Even Foreign Policy magazine, reacting to Sarah Palin saying in 2008 that Obama’s approach would encourage a Russian invasion of Ukraine, called that “an extremely far-fetched scenario.”

I asked Stuart Stevens, who was Romney’s top campaign strategist, what he made of the coverage at the time.

He blamed the reaction on Democratic spin, which, he said, “gets amplified by MSNBC and unfortunately it drives a narrative for many editors and reporters…It's an effective spin machine, as we see with the coverage of the Christie bridge story.”

I also asked Tommy Vietor, a former foreign policy spokesman in the Obama White House, for his take.

He still says it’s “ridiculous” to claim that Russia is America’s top geopolitical foe. He called the media’s recent coverage of Obama and Russia “typically reactionary and lacking context. We should not try to do foreign policy at Twitter speed.” After the administration’s initial “reset” toward Moscow, Vietor says, the tone changed when Putin returned to the presidency.

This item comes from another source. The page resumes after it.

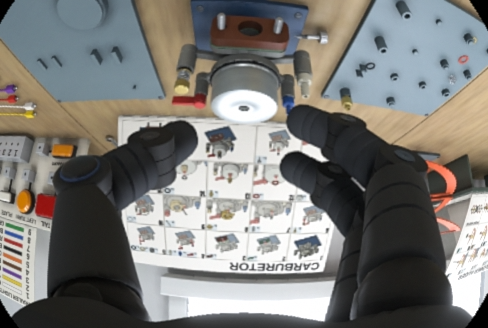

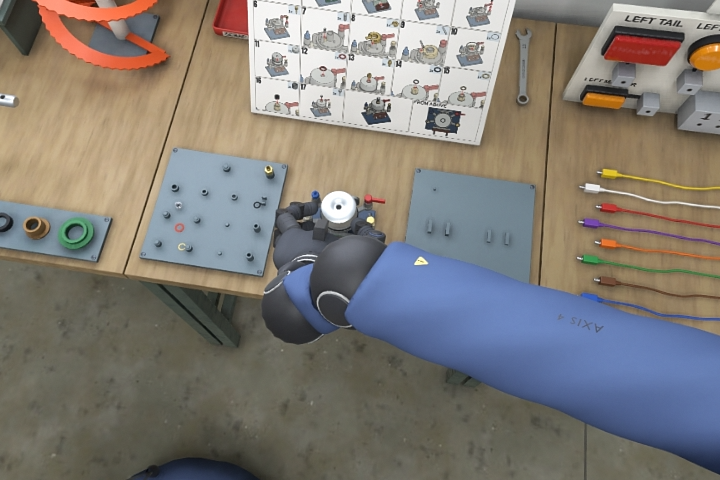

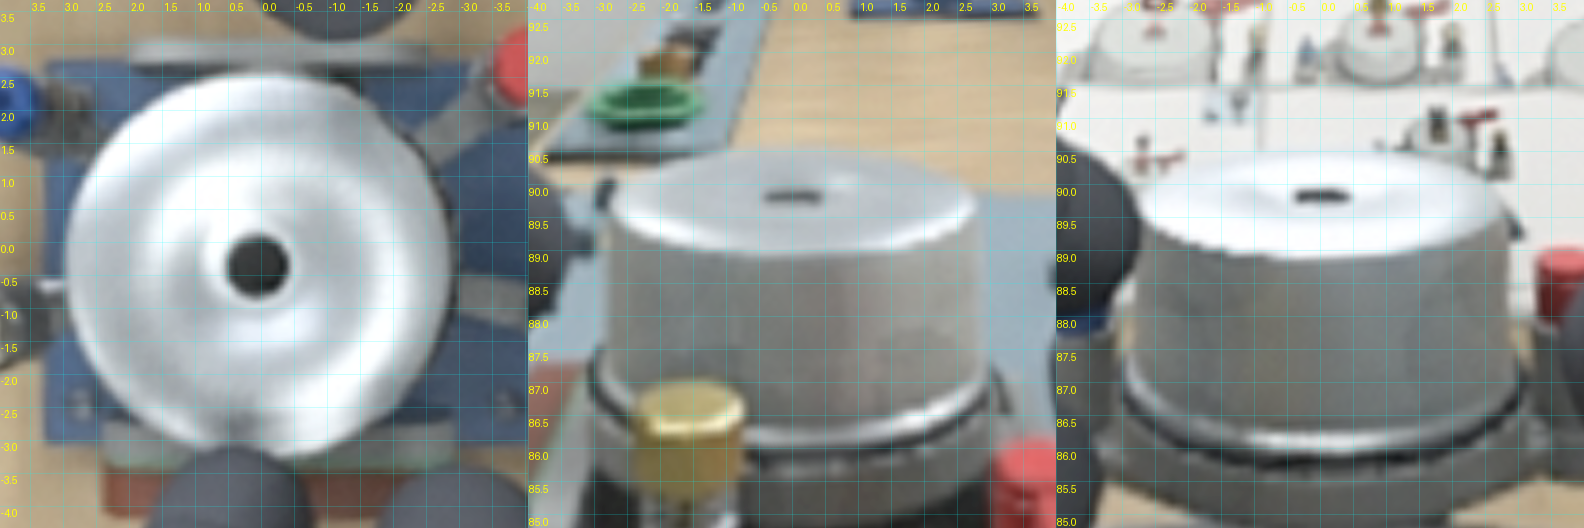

Let’s not overstate what happened. Mitt Romney didn’t predict an invasion of Crimea. No one knew that the Ukrainian people would topple their president after he refused under Russian pressure to sign a trade deal with Europe, which provided the pretext for Putin to send in troops.

At the same time, the media haven’t portrayed Obama as a great foreign policy president. It was the New Yorker that published the blind quote that Obama was “leading from behind” on Libya. The president got terrible press after failing to back up his “red line” vow on Syria, moving to the brink of war and then pulling back — in favor of a deal brokered by Putin. And now the Washington Post editorial page is charging that Obama’s foreign policy is based on fantasy.

Nor was the underestimation of Putin a purely liberal phenomenon. George W. Bush famously looked into the former KGB colonel’s eyes and saw his soul. Bush, too, struggled with limited options after the Russian invasion of Georgia.

The media largely reflect the consensus view of Washington’s foreign policy establishment. And that view was that Putin, whatever his militaristic tendencies, was no threat to Ukraine. Unfortunately, it was all too easy to dismiss contrary views as a relic of the Cold War.

Second place: Two weeks in Crimea

Russia, you will not be shocked to learn, has a rather restrictive view of press freedom.

Sure, journalists can speak their mind, but there are, well, consequences.

Abby Martin, an anchor at the Kremlin-controlled station RT, abandoned the company line — or should I say the country line — when it came to what she called “Russia’s military occupation of Crimea”:

“Just because I work here, for RT, doesn’t mean I don’t have editorial independence. And I can’t stress enough how strongly I am against any military intervention in sovereign nations’ affairs. What Russia did is wrong.”

As Mediaite noted, Martin added that she doesn’t know as much as she should about Ukraine’s history or culture, “but what I do know is that military intervention is never the answer. And I will not sit here and apologize or defend military aggression.”